Ох, ты ж, и запросы у дядюшки! Ещё и командует тут моими людьми! Уплетая вкуснейшую пшенную кашу, пролитую сиропом от вишнёвого варенья и ягодками поверх, я постаралась успокоить мою кухарку.

— Марфа, не переживай! Ты это умеешь готовить, просто названия французские. Выпендриваются гостюшки так! Фрикасе — это курица мелкими кусочками в подливке, ты же делала. А лангедок — это телятина кусочками мелкими в соусе. И суп потофю ты знаешь, это же просто овощи да кусок говядины в бульоне, хорошо проваренный. Вот и все.

Марфа изумилась:

— Так это похлёбка так называется — потофя? Вот баре с ума сходят! Это хорошо, что вы так все разобъяснили, барышня! Вот умеете вы так по-хорошему говорить и не обидно! Ладно, будет имя потофя!

Потягивая кофе с мягкой булочкой, я вспомнила.

— А что у нас так тихо-то в доме, Марфа?

— Дак господа велели не тревожить их с утра, мол, тишину любят! Вот все по углам и сидят тихонько. Анжинер тока давно встал, откушал, как и вы, каши, да пошел в кузню, дело у него какое-то там.

Я поднялась со стула:

— Ладно, Марфа, спасибо за завтрак, я пошла к себе и через полчаса можешь начинать греметь. И остальным передай, пусть все занимаются своими делами, нечего лодыря гонять!

Выйдя из кухни, пошла к себе наверх, переодеваться и хоть в тазике ополоснуться. На лестничной площадке второго этажа, возле крыла, где размещались гостевые покои, в кресле дремал мужичок, по виду — типичный камердинер. И в это самое время, следом за мной идущая полусонная Верка (явно с Нюткой, горничной Нади, протрещали полночи о своем, о девичьем!), споткнулась и выронила саквояж с моими вещами! Он полетел вниз, за ним, весело бренча — зонтик. Из гостевого крыла донёсся мучительный выкрик:

— Jean! Jean!Ou ea-tu? Encore une fois,ces sauvages font du bruit!

(Жан! Жан! Где тебя черти носят? Опять эти дикари шумят! фр.)

Я с сомнением посмотрела на этого Жана. Как по мне, так типичный русский Ванька. Вышепоименованный Жан, воздев палец кверху, уважительно произнес:

— Барин гневаться изволят! Вишь ты, по — хранузски ругаютси!

Я хмыкнула и весело крикнула:

— Ce ne sont pas des sauvages qui font du bruit, oncle, c'est moi, Katy!Et ne faites pas de bêtises, vous n'avez pas encore oublié la langue russe, j'espère? (Это не дикари шумят, дядюшка, это я, Кати! И не занимайтесь глупостями, русский язык не забыли, надеюсь?)

И добавила уже по-русски:

— Поднимайтесь, дядюшка, время к обеду, я жду вас через полчаса в гостиной!

Я успела привести себя в порядок и спуститься вниз, а дядюшки с гостем ещё не было. Меж тем жизнь в доме, было замершая, понеслась своим чередом. Не через полчаса, но минут через сорок гости появились в гостиной.

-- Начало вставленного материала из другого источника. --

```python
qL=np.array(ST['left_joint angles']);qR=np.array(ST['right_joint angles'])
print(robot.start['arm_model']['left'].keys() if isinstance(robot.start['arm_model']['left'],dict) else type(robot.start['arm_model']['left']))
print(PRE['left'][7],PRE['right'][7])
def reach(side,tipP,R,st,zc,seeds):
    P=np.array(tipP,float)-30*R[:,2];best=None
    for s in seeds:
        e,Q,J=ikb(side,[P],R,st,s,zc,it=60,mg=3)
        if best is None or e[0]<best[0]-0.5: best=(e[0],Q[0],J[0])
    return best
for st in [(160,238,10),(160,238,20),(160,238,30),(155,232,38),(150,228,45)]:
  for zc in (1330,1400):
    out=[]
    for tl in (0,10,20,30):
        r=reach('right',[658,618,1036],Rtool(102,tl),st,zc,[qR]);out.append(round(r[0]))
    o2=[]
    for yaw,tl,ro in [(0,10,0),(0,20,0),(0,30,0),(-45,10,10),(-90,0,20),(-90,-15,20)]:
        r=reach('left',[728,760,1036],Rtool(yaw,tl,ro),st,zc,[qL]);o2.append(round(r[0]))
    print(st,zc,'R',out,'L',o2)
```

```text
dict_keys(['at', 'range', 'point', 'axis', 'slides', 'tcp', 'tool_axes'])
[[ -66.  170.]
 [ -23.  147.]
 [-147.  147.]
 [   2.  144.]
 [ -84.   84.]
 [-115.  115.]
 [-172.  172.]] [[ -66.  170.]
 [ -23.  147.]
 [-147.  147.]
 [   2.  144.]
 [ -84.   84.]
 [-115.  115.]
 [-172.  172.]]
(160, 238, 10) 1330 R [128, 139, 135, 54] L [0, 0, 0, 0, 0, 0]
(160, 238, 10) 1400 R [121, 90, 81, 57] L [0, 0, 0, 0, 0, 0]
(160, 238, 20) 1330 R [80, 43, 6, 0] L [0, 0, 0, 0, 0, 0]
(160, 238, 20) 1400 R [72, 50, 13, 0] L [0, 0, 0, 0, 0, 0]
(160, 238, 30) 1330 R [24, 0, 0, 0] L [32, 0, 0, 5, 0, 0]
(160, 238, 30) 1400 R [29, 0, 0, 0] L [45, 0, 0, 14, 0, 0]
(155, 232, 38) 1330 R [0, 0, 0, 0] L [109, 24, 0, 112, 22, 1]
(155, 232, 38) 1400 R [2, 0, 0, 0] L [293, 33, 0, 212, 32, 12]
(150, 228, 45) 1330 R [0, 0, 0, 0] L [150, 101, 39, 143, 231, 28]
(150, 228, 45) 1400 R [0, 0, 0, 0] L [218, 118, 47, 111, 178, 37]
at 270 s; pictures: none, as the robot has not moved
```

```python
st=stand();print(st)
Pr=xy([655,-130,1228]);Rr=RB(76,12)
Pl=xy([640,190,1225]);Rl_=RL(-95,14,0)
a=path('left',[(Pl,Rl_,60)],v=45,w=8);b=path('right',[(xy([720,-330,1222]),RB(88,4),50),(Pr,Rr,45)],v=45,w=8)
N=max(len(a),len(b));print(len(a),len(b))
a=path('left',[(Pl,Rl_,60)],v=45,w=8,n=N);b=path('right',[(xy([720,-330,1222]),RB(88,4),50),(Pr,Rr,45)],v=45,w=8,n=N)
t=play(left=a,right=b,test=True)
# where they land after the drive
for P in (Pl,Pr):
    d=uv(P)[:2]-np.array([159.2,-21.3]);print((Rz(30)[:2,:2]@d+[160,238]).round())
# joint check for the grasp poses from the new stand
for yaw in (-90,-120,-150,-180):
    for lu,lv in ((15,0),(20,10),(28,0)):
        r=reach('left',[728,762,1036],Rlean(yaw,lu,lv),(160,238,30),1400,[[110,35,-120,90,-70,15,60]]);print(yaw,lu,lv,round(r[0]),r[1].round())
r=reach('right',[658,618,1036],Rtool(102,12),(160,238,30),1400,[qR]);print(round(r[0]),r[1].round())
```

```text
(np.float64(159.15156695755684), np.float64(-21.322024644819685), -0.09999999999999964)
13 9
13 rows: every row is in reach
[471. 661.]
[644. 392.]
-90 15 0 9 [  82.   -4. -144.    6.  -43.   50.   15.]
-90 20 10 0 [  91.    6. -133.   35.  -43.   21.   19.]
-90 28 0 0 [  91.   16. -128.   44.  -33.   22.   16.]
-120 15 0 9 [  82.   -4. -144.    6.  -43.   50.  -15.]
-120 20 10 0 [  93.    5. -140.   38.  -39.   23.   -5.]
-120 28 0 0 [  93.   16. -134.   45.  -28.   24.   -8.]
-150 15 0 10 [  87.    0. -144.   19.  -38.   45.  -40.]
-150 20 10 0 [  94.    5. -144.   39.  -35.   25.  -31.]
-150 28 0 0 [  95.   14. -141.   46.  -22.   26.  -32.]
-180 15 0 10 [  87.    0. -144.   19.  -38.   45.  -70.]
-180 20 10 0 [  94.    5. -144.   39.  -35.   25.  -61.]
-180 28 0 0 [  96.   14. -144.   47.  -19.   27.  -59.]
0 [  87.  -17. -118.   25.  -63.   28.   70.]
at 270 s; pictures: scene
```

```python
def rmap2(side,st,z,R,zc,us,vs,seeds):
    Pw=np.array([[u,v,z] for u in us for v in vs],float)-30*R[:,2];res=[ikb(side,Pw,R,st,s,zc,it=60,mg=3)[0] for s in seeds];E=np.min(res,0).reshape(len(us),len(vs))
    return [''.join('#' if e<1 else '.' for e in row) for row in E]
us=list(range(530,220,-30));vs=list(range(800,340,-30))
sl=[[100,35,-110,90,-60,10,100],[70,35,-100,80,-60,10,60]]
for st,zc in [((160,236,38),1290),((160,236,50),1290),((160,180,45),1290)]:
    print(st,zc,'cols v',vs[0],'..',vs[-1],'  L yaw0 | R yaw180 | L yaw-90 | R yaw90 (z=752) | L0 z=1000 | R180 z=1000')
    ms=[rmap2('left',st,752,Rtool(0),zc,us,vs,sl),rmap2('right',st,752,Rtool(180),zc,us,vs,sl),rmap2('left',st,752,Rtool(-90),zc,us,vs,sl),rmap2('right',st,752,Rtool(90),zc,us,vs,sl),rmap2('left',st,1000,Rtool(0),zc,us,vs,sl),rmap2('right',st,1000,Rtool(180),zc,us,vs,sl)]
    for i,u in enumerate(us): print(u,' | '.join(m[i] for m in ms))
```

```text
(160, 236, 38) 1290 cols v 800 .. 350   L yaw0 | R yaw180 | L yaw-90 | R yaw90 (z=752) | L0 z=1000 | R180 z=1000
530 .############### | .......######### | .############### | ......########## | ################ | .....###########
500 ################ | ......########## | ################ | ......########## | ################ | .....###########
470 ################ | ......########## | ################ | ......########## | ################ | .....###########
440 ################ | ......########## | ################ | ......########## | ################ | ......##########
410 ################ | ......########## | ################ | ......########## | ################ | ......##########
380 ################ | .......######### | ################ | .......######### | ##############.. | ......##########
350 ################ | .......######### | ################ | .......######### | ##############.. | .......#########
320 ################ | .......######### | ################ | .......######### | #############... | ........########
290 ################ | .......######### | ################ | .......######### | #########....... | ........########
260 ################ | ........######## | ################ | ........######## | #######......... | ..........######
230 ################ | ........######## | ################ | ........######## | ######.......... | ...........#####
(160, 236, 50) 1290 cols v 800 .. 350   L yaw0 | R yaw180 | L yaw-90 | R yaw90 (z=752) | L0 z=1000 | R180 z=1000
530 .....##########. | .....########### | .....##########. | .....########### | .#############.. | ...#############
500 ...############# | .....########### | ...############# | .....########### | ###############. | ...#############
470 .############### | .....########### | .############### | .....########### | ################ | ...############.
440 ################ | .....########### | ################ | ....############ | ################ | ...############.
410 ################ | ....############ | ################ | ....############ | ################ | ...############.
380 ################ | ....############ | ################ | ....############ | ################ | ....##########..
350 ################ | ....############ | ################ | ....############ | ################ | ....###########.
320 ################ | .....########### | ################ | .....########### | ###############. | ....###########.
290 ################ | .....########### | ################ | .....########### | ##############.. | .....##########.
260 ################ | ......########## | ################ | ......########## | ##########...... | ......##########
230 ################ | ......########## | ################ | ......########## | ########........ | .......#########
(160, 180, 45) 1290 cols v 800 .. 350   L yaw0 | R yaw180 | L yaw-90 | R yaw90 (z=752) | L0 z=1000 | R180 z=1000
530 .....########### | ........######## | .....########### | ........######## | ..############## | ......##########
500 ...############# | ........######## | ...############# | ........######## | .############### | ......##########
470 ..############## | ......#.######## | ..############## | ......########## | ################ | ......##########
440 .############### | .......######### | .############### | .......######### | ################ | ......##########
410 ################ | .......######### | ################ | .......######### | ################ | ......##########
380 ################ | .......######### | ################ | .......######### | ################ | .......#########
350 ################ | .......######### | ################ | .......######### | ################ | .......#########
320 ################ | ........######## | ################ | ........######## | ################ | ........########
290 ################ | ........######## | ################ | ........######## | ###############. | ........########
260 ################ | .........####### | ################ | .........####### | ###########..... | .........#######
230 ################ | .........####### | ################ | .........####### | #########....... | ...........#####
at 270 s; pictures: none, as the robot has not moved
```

В гостиную вошли двое. Первым я увидела мужчину лет сорока пяти, в отличном темном сюртуке, белоснежный галстук выпирал из-под выреза. И что удивительное, я даже отвыкла видеть здесь такое — на нем были брюки и туфли! Здешние мужчины носили в основном бриджи и сапоги. Спокойное, благообразное лицо лучилось великой радостью и любовью к окружающим.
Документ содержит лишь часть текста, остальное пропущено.